VNP has been kind enough to illuminate a section of the TLT that is fairly uniform in width and height such that the average invasive species can amble through it without a flashlight and get the subterranean vibe without need of much courage. But there is kindness also in letting nature stand for itself, and because Hawaii is cool like that, VNP has left a much longer section of the tunnel—a portion less regular in width, height, and depth—dark and craggy and separated from tourists only by a gate and sign warning of its undeveloped nature and the absolute necessity of self-provided light sources beyond that point. Again, I have to hand it to the country of Hawaii for warning tourists of potential pitfalls and then leaving it to us to decide whether we’d like to face the very slight odds that the awesomeness that lies just around the bend could claim a life, perhaps my own.
Happily, le domestique had packed a headlamp, so we surfaced to the rainforest exterior and made our way back to our rental car, then returned to descend its murky maw. As she who is inordinately fond of dark, drippy, and slightly dangerous places, I pronounced the undeveloped part of the TLT an early trip nominee for Coolest Place Ever!
Sharing a single headlamp posed its challenges, but we held hands. Tightly. Tighter still when I noted the similarity in sights and sounds to the very creepy horror flick The Descent, wherein a swell group of nonnative species of the gal variety go spelunking only to encounter subterranean cannibalistic humanoids way scarier than any late-career Vincent Price could ever be. They sound like giggling cockroaches and look like this:
Let’s play an analogy game!
The humanoids in The Descent are to the Sleestaks of Land of the Lost…
as the Thurston Lava Tube is to a ___________.

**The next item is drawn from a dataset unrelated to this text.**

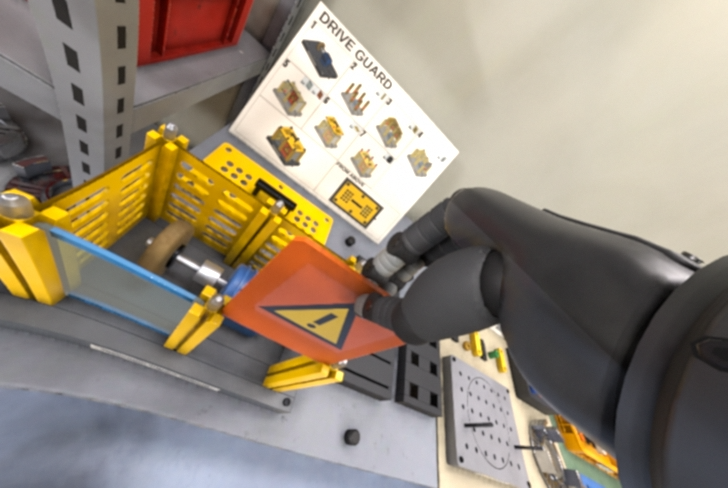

The dark side of TLT is the kind of place that makes a person feel brave and scared witless all at once—and maybe a little happier for the experience once it’s over, at which time I wanted to do it again. Not unlike riding a roller coaster backward, a terrifying proposition Magic Mountain (now Six Flags) used to occasionally offer up back in the day on its monster wooden coaster Colossus. I was never the bravest kid on the block, but the first rule of hanging out with boys is, Do as they do, and don’t cry about it. So I rode the damn roller coaster backward, never happier than when it finally pulled back into the station. Coming home from Hawaii hasn’t yielded that same sense of bewildered relief, but I know that if I overstayed my welcome there, the stigma of my invasive species status would eventually get me down. I had to return to my “native” soil, because unlike the coqui tree frog, I’m neither willing nor able to replicate myself 10,000-fold to claim my piece of the rain forest, especially when just a one-eighth share is enough to claim sovereign casino gambling rights. I’m waiting, my Blackfeet people.
Speaking of roller coasters, I apologize for any jarring segues, tangents, or abandoned roads you may have noted in the preceding text. My brain is currently laboring under the auspices of Her Royal Highness Mania, which bestows on my thought processes all the fluid melody of free jazz—and makes me think everything I’ve written is fucking brilliant! She’s a fun friend, until she’s not, at which time I may sheepishly delete this post and salt the cyberspace it once occupied.